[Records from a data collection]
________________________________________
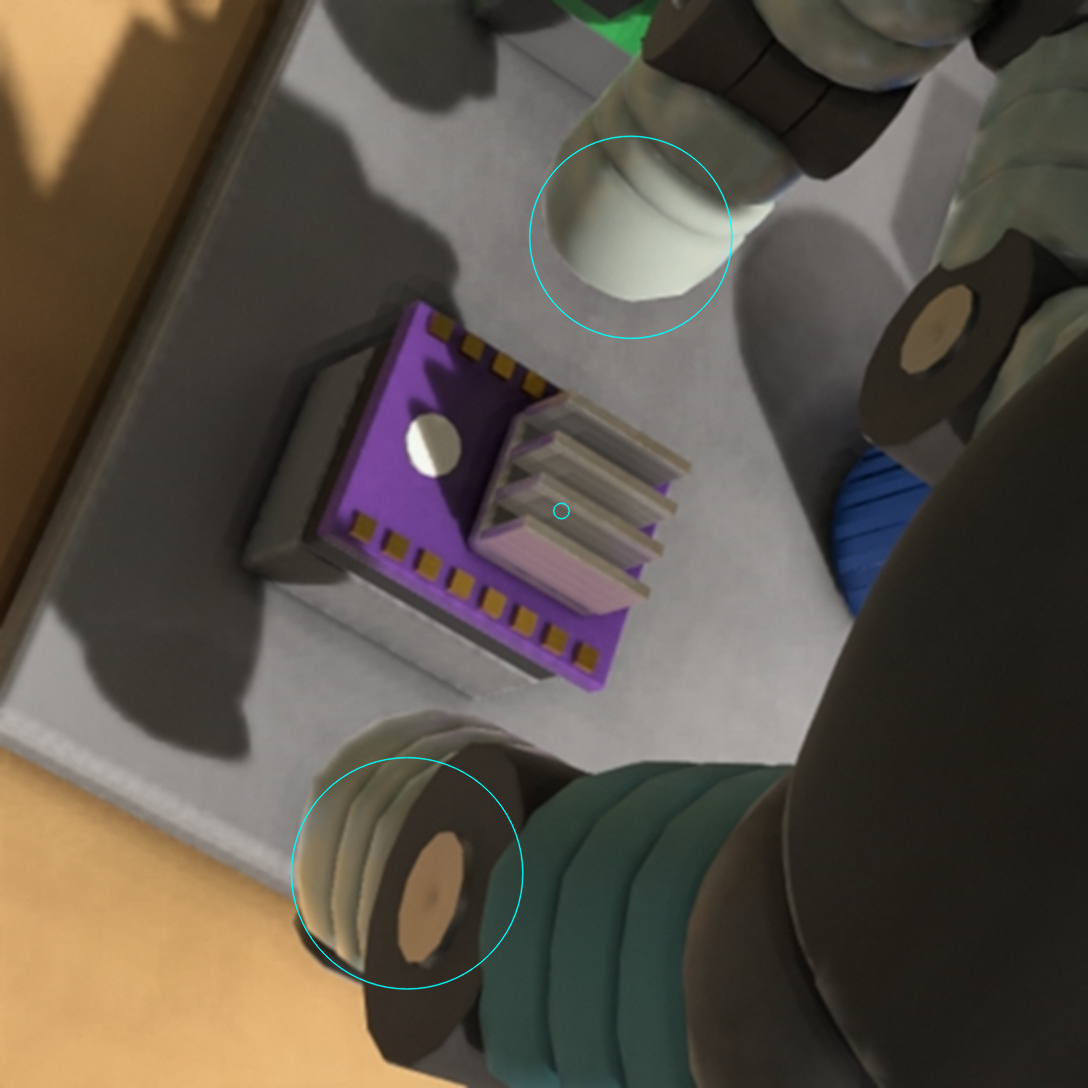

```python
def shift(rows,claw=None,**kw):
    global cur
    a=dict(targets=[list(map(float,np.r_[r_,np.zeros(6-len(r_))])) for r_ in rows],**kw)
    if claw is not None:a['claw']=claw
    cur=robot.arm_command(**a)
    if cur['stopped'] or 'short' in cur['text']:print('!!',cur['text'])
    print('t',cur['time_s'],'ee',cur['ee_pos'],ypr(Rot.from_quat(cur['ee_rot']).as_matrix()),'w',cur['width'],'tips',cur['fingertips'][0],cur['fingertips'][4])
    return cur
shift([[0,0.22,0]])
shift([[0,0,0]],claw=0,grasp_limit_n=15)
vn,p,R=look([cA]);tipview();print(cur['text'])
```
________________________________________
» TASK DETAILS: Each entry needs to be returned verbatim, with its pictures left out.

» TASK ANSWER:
```python
def shift(rows,claw=None,**kw):
    global cur
    a=dict(targets=[list(map(float,np.r_[r_,np.zeros(6-len(r_))])) for r_ in rows],**kw)
    if claw is not None:a['claw']=claw
    cur=robot.arm_command(**a)
    if cur['stopped'] or 'short' in cur['text']:print('!!',cur['text'])
    print('t',cur['time_s'],'ee',cur['ee_pos'],ypr(Rot.from_quat(cur['ee_rot']).as_matrix()),'w',cur['width'],'tips',cur['fingertips'][0],cur['fingertips'][4])
    return cur
shift([[0,0.22,0]])
shift([[0,0,0]],claw=0,grasp_limit_n=15)
vn,p,R=look([cA]);tipview();print(cur['text'])
```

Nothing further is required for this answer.